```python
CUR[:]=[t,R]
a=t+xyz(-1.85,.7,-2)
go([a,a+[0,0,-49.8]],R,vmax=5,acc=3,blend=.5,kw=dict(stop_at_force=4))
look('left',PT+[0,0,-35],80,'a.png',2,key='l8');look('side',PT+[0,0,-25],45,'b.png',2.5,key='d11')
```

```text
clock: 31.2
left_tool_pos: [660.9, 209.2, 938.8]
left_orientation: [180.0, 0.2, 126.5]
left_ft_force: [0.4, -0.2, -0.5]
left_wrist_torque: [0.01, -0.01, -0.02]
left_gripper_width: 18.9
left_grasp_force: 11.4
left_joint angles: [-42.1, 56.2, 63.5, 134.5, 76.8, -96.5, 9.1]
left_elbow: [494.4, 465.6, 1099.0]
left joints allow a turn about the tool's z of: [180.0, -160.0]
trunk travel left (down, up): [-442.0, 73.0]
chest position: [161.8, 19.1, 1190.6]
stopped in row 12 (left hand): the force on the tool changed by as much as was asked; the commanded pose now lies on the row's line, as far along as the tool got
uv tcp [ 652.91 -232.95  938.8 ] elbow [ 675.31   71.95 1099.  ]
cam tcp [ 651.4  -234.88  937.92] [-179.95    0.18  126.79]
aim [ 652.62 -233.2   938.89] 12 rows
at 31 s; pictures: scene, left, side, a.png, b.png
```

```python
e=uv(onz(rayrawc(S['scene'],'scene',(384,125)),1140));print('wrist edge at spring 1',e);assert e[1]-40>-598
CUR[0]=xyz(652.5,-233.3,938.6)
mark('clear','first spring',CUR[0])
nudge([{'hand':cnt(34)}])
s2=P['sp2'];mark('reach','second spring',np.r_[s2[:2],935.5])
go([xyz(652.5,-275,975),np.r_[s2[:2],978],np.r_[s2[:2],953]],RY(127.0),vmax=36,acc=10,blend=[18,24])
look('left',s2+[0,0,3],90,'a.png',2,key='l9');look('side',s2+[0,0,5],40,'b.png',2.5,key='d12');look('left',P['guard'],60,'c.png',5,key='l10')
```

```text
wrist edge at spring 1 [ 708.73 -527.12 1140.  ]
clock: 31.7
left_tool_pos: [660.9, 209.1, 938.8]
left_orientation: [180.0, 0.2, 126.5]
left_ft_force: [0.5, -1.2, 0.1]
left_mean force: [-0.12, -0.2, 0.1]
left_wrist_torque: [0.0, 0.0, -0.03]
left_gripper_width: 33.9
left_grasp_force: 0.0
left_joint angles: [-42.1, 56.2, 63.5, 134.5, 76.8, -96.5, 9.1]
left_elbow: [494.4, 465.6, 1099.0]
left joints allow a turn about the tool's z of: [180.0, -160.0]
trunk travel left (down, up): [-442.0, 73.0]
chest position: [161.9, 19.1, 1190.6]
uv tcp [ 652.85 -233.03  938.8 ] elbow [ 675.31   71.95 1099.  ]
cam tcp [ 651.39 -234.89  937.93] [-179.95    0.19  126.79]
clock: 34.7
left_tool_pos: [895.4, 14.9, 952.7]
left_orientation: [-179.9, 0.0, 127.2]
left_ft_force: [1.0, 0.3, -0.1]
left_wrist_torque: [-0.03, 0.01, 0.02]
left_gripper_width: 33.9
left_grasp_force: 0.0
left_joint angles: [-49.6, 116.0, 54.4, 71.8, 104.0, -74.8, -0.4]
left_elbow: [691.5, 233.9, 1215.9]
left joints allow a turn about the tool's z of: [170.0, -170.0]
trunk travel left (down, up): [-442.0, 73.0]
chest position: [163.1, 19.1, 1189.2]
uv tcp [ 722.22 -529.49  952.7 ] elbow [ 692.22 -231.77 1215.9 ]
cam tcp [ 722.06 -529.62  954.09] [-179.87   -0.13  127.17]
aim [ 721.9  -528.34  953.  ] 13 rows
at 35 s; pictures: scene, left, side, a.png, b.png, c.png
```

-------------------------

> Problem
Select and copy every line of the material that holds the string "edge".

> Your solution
e=uv(onz(rayrawc(S['scene'],'scene',(384,125)),1140));print('wrist edge at spring 1',e);assert e[1]-40>-598
wrist edge at spring 1 [ 708.73 -527.12 1140.  ]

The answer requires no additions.